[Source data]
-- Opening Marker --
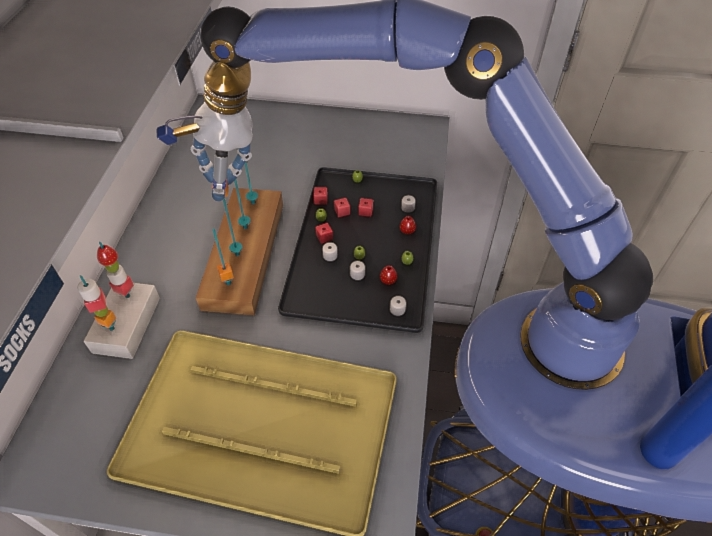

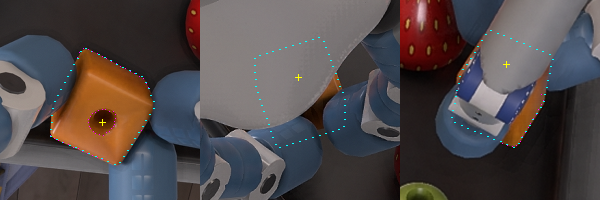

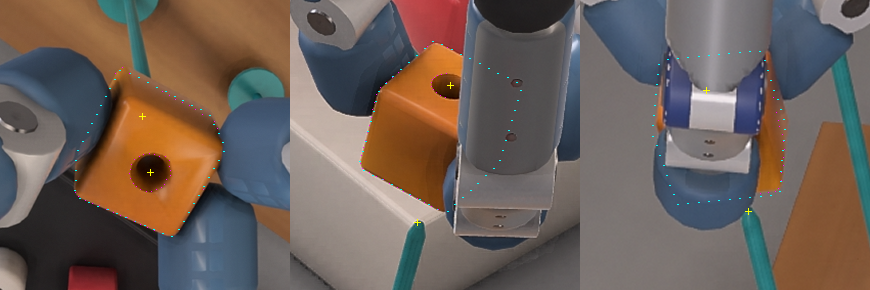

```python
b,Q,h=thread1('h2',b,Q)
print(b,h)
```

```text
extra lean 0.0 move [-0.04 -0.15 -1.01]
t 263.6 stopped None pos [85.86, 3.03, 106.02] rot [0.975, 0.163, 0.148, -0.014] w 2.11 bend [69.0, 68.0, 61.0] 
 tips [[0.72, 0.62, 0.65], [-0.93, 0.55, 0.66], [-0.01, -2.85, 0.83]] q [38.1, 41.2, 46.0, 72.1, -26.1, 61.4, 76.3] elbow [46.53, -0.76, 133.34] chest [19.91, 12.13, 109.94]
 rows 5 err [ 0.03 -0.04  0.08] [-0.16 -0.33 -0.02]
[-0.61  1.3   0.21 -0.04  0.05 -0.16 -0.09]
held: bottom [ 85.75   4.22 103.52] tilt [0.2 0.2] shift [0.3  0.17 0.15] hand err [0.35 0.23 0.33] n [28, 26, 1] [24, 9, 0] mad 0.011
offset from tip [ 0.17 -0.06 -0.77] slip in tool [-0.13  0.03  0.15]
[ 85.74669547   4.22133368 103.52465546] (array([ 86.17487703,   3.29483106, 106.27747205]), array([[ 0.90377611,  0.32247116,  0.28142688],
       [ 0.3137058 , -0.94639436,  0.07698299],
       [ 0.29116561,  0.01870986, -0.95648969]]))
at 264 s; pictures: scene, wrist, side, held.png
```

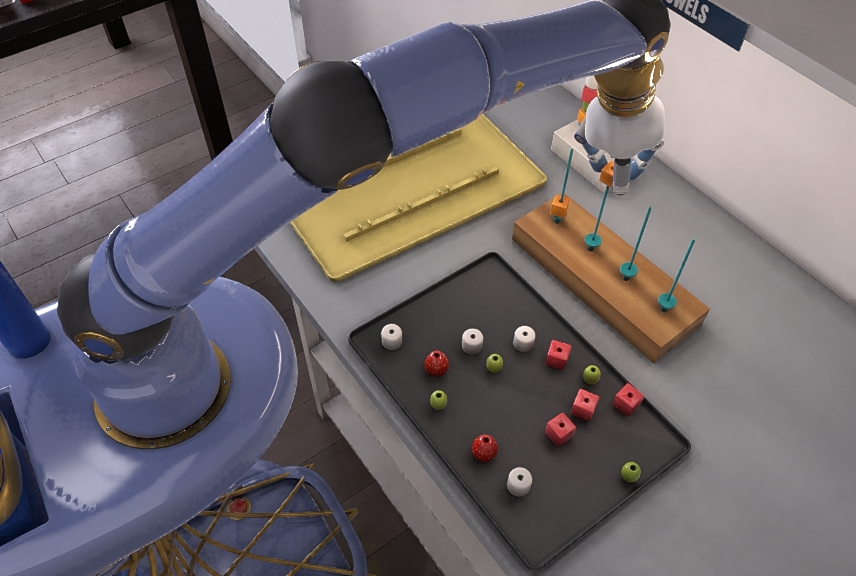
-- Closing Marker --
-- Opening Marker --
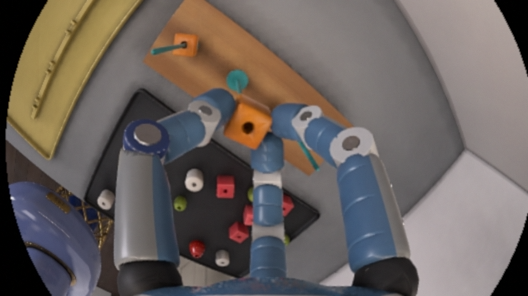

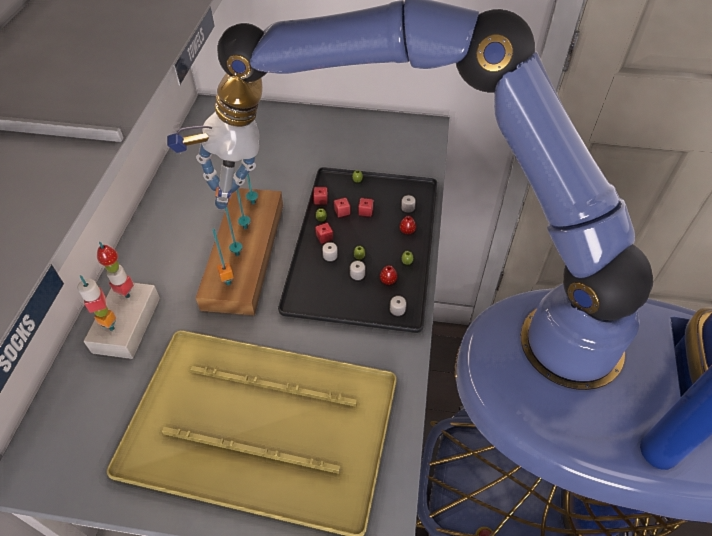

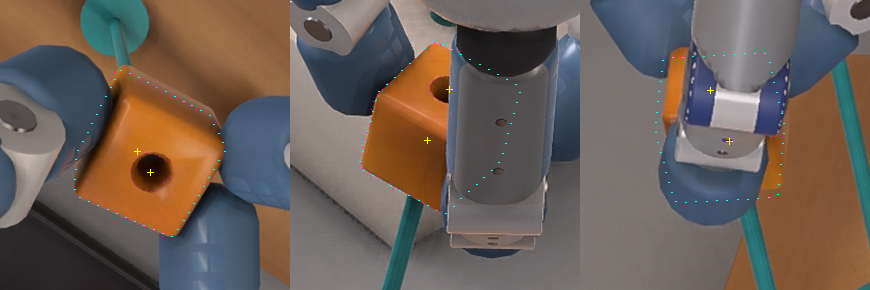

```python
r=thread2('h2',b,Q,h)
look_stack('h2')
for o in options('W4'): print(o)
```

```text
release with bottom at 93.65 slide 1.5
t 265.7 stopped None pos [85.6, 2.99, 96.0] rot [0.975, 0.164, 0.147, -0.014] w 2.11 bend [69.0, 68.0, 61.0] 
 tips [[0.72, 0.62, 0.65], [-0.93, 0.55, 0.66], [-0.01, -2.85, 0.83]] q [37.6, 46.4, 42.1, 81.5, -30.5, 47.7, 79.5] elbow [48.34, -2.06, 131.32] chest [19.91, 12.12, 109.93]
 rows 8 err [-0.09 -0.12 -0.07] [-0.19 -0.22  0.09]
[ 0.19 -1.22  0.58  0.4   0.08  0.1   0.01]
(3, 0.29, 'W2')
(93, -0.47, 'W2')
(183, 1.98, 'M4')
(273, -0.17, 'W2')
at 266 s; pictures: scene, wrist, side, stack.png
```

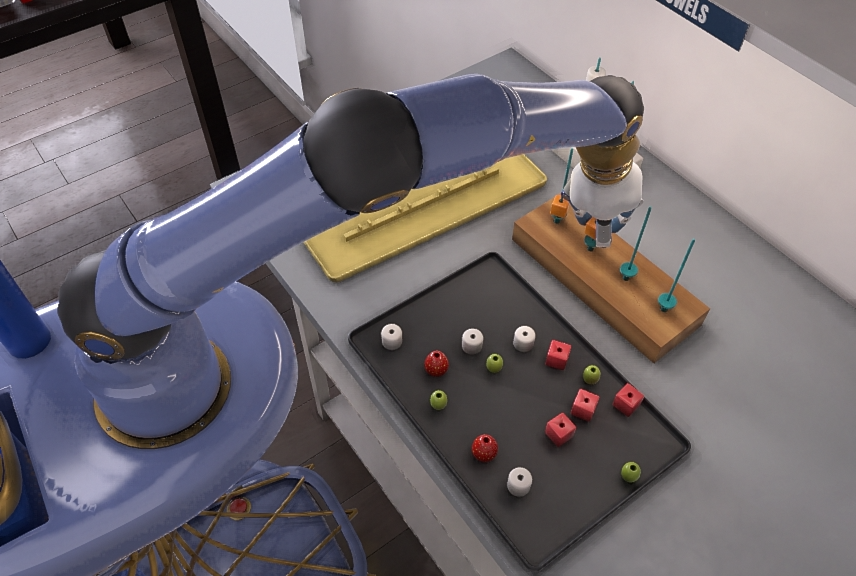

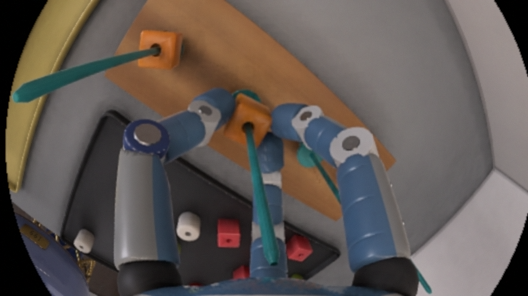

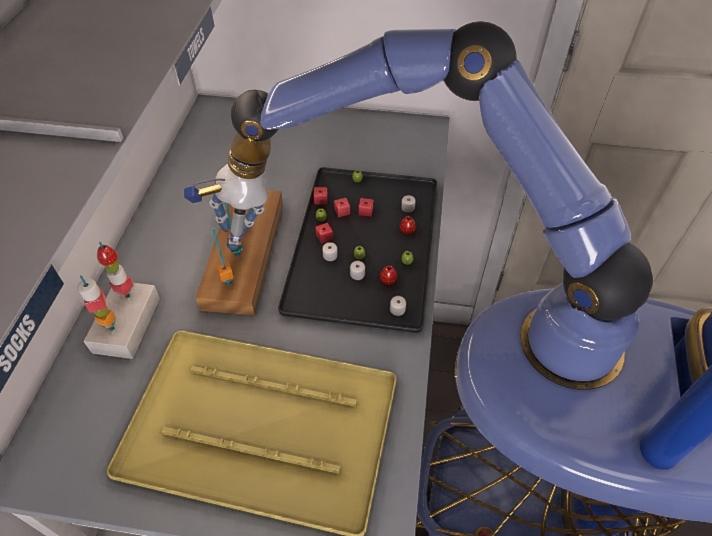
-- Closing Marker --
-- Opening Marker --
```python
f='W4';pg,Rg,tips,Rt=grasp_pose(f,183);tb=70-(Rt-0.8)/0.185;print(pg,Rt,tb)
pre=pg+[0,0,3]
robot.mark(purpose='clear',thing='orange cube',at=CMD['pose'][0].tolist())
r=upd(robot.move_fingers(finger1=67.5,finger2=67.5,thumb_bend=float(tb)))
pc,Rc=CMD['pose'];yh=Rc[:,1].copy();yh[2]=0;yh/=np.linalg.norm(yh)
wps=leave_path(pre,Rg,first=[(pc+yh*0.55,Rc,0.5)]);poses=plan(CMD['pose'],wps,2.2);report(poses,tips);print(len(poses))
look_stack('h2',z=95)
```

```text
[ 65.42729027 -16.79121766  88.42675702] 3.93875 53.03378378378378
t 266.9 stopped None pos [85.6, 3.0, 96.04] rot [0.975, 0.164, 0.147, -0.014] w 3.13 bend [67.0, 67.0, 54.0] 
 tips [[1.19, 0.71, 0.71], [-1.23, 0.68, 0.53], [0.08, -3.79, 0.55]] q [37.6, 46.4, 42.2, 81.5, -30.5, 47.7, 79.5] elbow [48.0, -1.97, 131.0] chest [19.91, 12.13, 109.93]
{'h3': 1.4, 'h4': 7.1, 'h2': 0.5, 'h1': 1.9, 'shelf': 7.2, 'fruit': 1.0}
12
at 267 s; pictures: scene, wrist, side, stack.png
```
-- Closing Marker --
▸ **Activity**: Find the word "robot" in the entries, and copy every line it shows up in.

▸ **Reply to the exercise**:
robot.mark(purpose='clear',thing='orange cube',at=CMD['pose'][0].tolist())
r=upd(robot.move_fingers(finger1=67.5,finger2=67.5,thumb_bend=float(tb)))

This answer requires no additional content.